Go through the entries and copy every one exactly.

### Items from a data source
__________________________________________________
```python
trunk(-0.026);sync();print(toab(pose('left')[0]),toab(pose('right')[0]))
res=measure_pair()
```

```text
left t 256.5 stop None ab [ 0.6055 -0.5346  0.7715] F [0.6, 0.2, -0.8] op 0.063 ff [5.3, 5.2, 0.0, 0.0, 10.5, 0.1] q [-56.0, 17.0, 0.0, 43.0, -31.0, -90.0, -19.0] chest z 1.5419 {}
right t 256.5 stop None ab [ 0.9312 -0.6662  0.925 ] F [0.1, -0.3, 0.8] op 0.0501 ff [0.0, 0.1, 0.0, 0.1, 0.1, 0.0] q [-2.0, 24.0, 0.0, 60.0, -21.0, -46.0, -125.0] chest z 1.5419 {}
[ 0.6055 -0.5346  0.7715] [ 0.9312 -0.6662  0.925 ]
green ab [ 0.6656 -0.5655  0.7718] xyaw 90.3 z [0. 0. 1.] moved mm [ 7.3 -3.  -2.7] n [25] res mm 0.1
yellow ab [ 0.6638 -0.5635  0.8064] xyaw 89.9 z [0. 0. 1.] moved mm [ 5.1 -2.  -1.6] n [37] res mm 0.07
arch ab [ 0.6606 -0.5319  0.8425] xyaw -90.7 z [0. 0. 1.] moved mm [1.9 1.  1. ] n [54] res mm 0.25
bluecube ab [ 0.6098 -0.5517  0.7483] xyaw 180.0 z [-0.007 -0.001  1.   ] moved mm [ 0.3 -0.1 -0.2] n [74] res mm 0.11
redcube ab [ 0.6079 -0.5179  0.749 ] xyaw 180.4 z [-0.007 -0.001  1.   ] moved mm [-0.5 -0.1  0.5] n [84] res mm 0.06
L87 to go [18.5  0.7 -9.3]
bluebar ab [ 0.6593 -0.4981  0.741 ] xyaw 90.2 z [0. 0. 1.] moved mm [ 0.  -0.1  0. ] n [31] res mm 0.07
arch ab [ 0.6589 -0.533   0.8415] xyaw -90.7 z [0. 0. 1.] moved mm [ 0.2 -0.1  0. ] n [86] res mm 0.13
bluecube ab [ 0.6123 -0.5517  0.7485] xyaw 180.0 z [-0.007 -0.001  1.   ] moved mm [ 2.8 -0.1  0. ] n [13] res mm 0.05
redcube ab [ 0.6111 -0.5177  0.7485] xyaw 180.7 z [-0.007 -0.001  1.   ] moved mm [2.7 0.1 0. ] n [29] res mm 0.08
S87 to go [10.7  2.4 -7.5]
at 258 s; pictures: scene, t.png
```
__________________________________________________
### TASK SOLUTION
```python
trunk(-0.026);sync();print(toab(pose('left')[0]),toab(pose('right')[0]))
res=measure_pair()
```

```text
left t 256.5 stop None ab [ 0.6055 -0.5346  0.7715] F [0.6, 0.2, -0.8] op 0.063 ff [5.3, 5.2, 0.0, 0.0, 10.5, 0.1] q [-56.0, 17.0, 0.0, 43.0, -31.0, -90.0, -19.0] chest z 1.5419 {}
right t 256.5 stop None ab [ 0.9312 -0.6662  0.925 ] F [0.1, -0.3, 0.8] op 0.0501 ff [0.0, 0.1, 0.0, 0.1, 0.1, 0.0] q [-2.0, 24.0, 0.0, 60.0, -21.0, -46.0, -125.0] chest z 1.5419 {}
[ 0.6055 -0.5346  0.7715] [ 0.9312 -0.6662  0.925 ]
green ab [ 0.6656 -0.5655  0.7718] xyaw 90.3 z [0. 0. 1.] moved mm [ 7.3 -3.  -2.7] n [25] res mm 0.1
yellow ab [ 0.6638 -0.5635  0.8064] xyaw 89.9 z [0. 0. 1.] moved mm [ 5.1 -2.  -1.6] n [37] res mm 0.07
arch ab [ 0.6606 -0.5319  0.8425] xyaw -90.7 z [0. 0. 1.] moved mm [1.9 1.  1. ] n [54] res mm 0.25
bluecube ab [ 0.6098 -0.5517  0.7483] xyaw 180.0 z [-0.007 -0.001  1.   ] moved mm [ 0.3 -0.1 -0.2] n [74] res mm 0.11
redcube ab [ 0.6079 -0.5179  0.749 ] xyaw 180.4 z [-0.007 -0.001  1.   ] moved mm [-0.5 -0.1  0.5] n [84] res mm 0.06
L87 to go [18.5  0.7 -9.3]
bluebar ab [ 0.6593 -0.4981  0.741 ] xyaw 90.2 z [0. 0. 1.] moved mm [ 0.  -0.1  0. ] n [31] res mm 0.07
arch ab [ 0.6589 -0.533   0.8415] xyaw -90.7 z [0. 0. 1.] moved mm [ 0.2 -0.1  0. ] n [86] res mm 0.13
bluecube ab [ 0.6123 -0.5517  0.7485] xyaw 180.0 z [-0.007 -0.001  1.   ] moved mm [ 2.8 -0.1  0. ] n [13] res mm 0.05
redcube ab [ 0.6111 -0.5177  0.7485] xyaw 180.7 z [-0.007 -0.001  1.   ] moved mm [2.7 0.1 0. ] n [29] res mm 0.08
S87 to go [10.7  2.4 -7.5]
at 258 s; pictures: scene, t.png
```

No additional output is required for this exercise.